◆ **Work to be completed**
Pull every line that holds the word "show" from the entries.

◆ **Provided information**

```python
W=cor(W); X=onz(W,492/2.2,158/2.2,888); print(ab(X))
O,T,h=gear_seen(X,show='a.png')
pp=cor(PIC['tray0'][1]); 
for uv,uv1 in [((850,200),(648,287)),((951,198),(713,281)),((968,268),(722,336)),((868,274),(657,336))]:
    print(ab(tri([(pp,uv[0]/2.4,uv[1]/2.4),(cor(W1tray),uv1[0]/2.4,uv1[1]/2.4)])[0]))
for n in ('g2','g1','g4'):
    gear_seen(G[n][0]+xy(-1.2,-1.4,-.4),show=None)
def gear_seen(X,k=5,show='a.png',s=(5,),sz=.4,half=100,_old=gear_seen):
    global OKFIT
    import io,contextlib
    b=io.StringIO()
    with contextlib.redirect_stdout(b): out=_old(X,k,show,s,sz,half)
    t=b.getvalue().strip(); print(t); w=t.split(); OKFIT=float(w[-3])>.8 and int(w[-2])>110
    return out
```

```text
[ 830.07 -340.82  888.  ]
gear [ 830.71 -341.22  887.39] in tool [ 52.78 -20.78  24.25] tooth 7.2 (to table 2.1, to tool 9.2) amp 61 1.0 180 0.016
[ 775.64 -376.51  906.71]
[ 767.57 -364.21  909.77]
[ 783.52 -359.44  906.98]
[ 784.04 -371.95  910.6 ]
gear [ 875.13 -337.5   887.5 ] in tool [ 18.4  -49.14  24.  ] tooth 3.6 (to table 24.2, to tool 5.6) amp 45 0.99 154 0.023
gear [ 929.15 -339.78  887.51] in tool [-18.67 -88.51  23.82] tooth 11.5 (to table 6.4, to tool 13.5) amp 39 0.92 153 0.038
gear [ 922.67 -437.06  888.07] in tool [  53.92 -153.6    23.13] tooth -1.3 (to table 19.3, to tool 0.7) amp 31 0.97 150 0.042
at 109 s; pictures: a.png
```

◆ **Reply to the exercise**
O,T,h=gear_seen(X,show='a.png')
    gear_seen(G[n][0]+xy(-1.2,-1.4,-.4),show=None)
def gear_seen(X,k=5,show='a.png',s=(5,),sz=.4,half=100,_old=gear_seen):
    with contextlib.redirect_stdout(b): out=_old(X,k,show,s,sz,half)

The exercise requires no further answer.